The stolen treasures of Alderman Library

Photo illustration of the McGregor Room in Alderman Library, inset with picture of Edgar Allan Poe

Adam Ewing; Steve Hedberg photo illustration

The rarest book in all of American literature walked out of the McGregor Room vault in 1973. So did more than 50 other treasures from the University of Virginia library’s world-renowned collection.

It’s the biggest crime in the history of Alderman Library. Yet, little has ever been reported on it, and little has come to light in the nearly 50-year wait for a solution to the mystery. None of the works has ever resurfaced.

With the help of public records requests and other reporting, Virginia Magazine is able to offer an exclusive look inside the intriguing, and sometimes vexing, sequence of events.

The greatest losses, including that rarest-of-the-rare book, relate to Edgar Allan Poe (Col 1826), inventor of the modern detective story. Fittingly, then, this one begins with him.

The Empty Drawer

The Stella daguerreotype is one of only eight known photographic plates of Edgar Allan Poe. It captures the raven’s black, tousled hair; the long, expressive nose; and those unsettling, asymmetrical eyes. Poe would die of uncertain causes some four months later at age 40, but not before giving the photograph to the woman from whom it takes its name.

In early August 1973, manuscripts cataloger Anne Stauffenberg (Grad ’73) took a small group of co-workers on a tour inside the McGregor Room vault. When she pulled open the drawer to show off the Stella, acquired more than 50 years before, it wasn’t there. Neither was a wooden block or a slip of paper, the placeholders that workers were supposed to use when lending out items.

Also missing: any sense of alarm.

When Stauffenberg reported the disappearance to Edmund Berkeley Jr. (Grad ’61), curator of the manuscripts department, he figured the piece would turn up soon enough. “I was not perturbed,” he would later write in a memorandum to his superiors. “[M]aterials do get misfiled here, and frequently items are gone for months, if they are misfiled.”

So business continued largely as usual at Alderman. “The month of September was a particularly hectic one, with meetings to attend, and a number of complications,” Berkeley would write, “and I did nothing particular about intensifying the search for the daguerreotype.”

The McGregor vault
The McGregor vault: It didn’t take police long to figure out how a thief could have cracked it. Adam Ewing

In early October, he decided to go through the vault trays himself. In his search for the Stella, he noticed another valuable item missing: an elaborate silver medal minted for Thomas Jefferson’s first presidential inauguration. Berkeley summoned his staff to prepare an audit of the collection. It meant combing through the paperwork associated with UVA’s acquisitions over the decades and creating a 3-by-5 index card for each item so it could be cross-checked against its location.

The Lengthening List

While the cross-checking continued into November, Staige Blackford (Col ’52), who would later become the legendary editor of the Virginia Quarterly Review, inquired about getting return of the George Washington letter he had lent the library. He was leaving the governor’s staff to become an aide to University President Edgar F. Shannon Jr. and might need to sell the letter to pay for a house. The staff member sent looking for it reported back to Berkeley that it wasn’t there and, in fact, the box of Washington materials looked emptier than he had remembered it.
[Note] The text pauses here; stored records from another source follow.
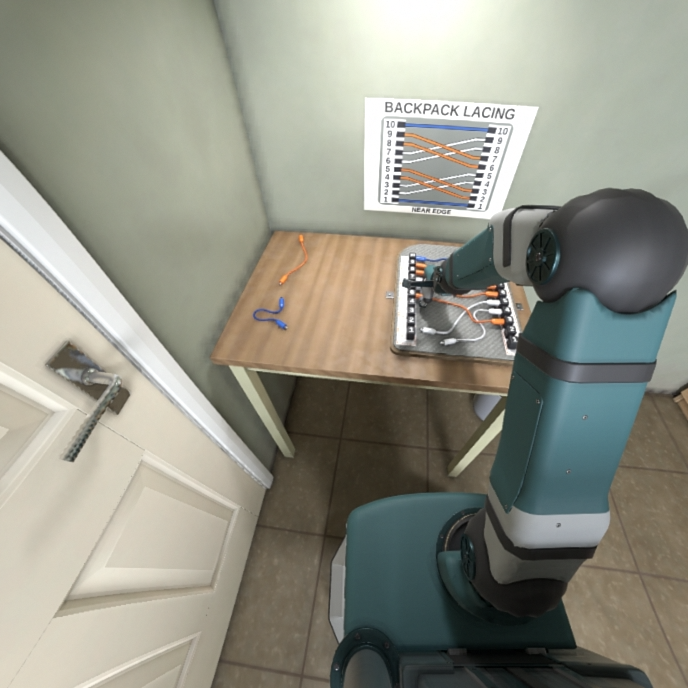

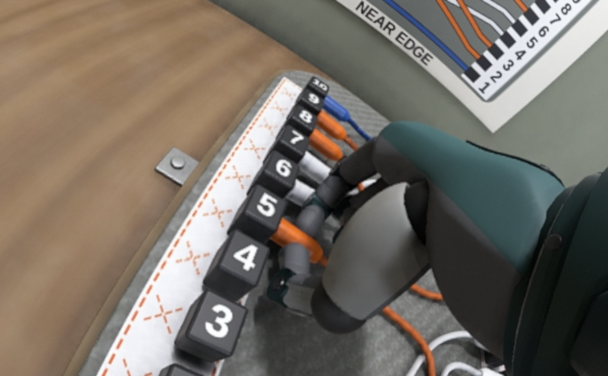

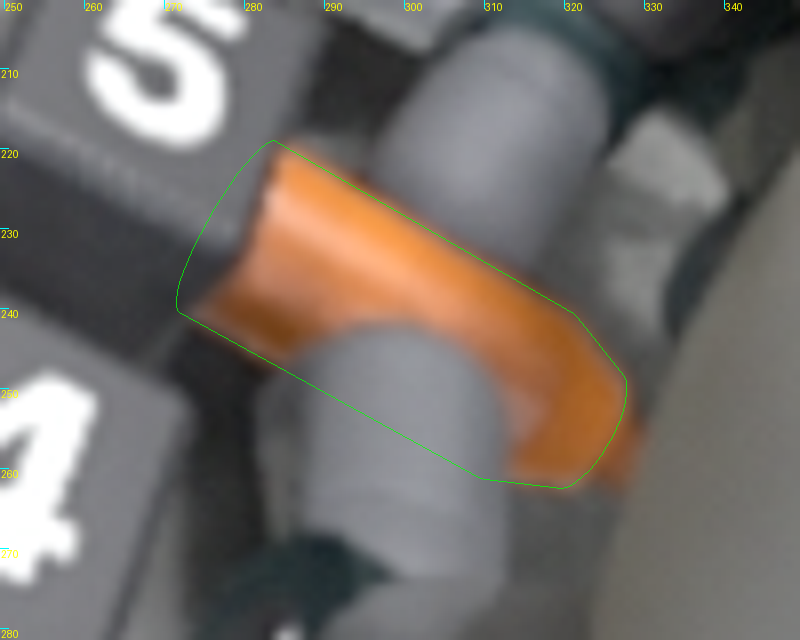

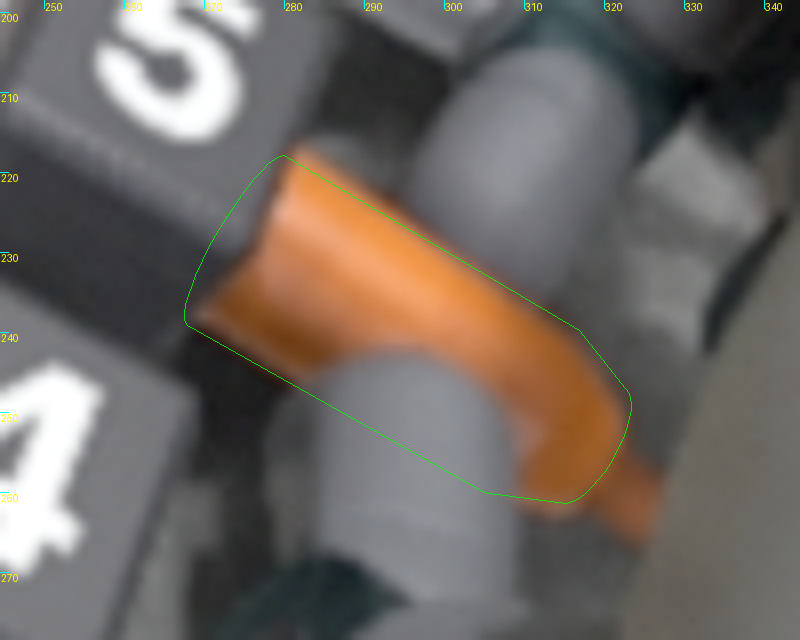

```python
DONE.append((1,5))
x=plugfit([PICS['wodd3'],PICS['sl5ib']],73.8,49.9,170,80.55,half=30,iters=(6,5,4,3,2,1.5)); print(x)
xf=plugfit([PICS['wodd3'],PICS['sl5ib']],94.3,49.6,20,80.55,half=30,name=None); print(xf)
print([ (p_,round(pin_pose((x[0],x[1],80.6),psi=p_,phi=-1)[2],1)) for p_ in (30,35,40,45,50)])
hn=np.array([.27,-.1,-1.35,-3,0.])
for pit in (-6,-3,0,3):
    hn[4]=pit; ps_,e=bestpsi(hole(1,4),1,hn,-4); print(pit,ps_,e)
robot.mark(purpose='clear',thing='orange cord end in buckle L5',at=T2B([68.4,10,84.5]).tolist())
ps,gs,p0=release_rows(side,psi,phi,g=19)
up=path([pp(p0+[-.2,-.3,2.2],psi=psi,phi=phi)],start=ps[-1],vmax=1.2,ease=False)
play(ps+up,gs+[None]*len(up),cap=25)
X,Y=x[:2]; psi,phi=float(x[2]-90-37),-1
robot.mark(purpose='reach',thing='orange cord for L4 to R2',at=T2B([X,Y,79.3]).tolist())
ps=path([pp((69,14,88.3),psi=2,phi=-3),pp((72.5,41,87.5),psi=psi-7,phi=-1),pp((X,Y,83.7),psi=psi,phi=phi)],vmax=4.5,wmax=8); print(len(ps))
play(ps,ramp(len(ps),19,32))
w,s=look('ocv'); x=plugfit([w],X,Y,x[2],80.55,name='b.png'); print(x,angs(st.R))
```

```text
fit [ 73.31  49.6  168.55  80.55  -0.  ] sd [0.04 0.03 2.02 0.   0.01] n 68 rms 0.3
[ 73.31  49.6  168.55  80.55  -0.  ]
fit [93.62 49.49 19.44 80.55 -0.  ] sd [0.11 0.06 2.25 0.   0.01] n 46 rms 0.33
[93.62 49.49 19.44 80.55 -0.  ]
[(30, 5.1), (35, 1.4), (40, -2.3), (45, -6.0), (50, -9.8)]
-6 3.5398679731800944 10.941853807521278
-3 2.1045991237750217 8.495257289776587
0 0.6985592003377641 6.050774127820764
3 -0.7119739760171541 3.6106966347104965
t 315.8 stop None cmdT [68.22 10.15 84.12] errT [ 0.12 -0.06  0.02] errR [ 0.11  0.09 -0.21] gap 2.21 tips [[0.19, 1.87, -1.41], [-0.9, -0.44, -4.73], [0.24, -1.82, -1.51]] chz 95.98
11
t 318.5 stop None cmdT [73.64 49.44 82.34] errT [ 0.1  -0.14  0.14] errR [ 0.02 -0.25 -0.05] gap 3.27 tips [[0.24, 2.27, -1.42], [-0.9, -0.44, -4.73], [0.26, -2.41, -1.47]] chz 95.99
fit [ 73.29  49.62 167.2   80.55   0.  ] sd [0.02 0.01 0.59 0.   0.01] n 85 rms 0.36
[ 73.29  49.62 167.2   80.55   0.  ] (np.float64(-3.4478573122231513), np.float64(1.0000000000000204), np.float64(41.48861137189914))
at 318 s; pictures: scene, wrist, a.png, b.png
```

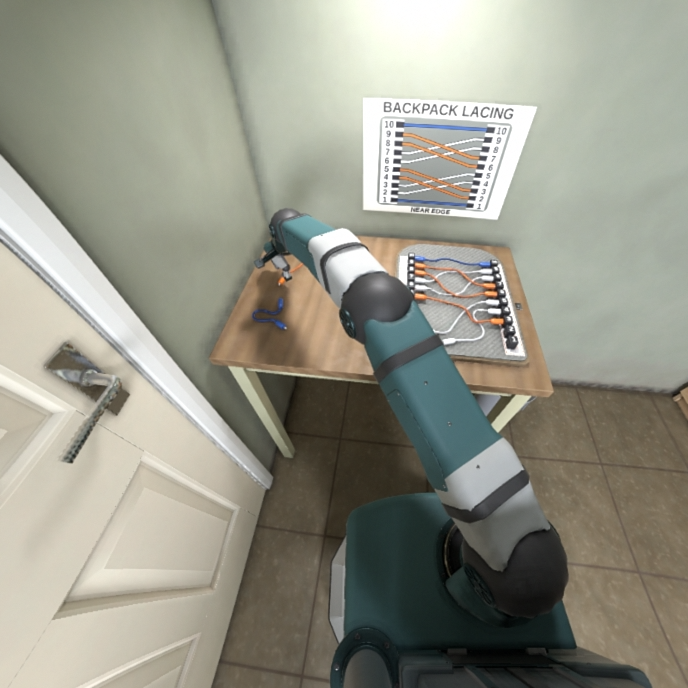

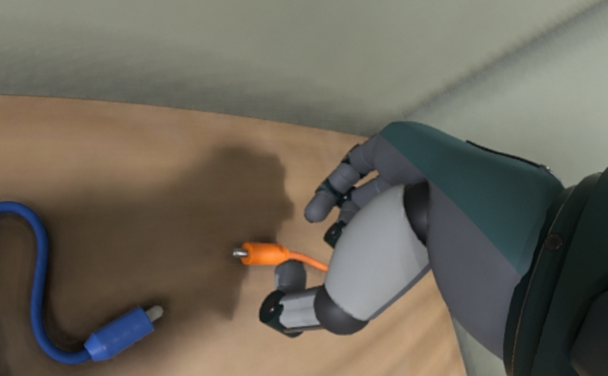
With the news only getting worse, Berkeley made an appointment with the associate librarian for the next day. In preparation, he went home and wrote a five-page memorandum, now part of the University Police Department’s investigative file, detailing the months since the Stella was discovered missing. He reported the disappearance of Blackford’s George Washington letter in a section labeled “Events in the Offing Which May Cause Problems.” Under the same heading, he noted that the losing bidder for a recently auctioned Poe daguerreotype wanted to come see the Stella and, well, he needed to come up with a reply in the next few days.
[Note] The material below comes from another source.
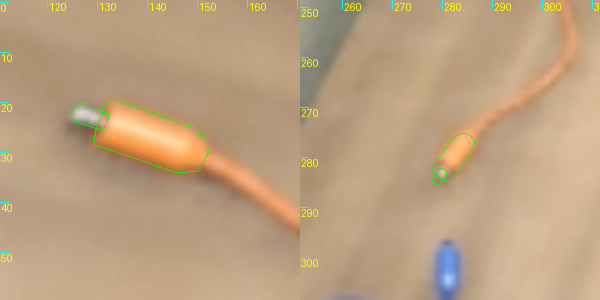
He ended his report with a list of missing items to date. It had eight entries, including the Poe daguerreotype and the Jefferson medal, as well as Jefferson’s personal copy of the 1796 Book of Common Prayer, another treasure.

More stunning were the omissions, based on the final inventory that eventually emerged and that UVA Special Collections keeps on file today. More than three months after Stauffenberg pulled open the empty drawer, the library apparently knew about only a fraction of its losses, and not yet the most dear. They hadn’t realized that Robert E. Lee’s signed General Order No. 9—the stand-down he issued his men the day after the surrender at Appomattox (“I earnestly pray that a merciful God will extend to you his blessing and protection”)—had vanished. Ditto a Mark Twain manuscript, with penciled notes, for Chapter 28 of The Gilded Age.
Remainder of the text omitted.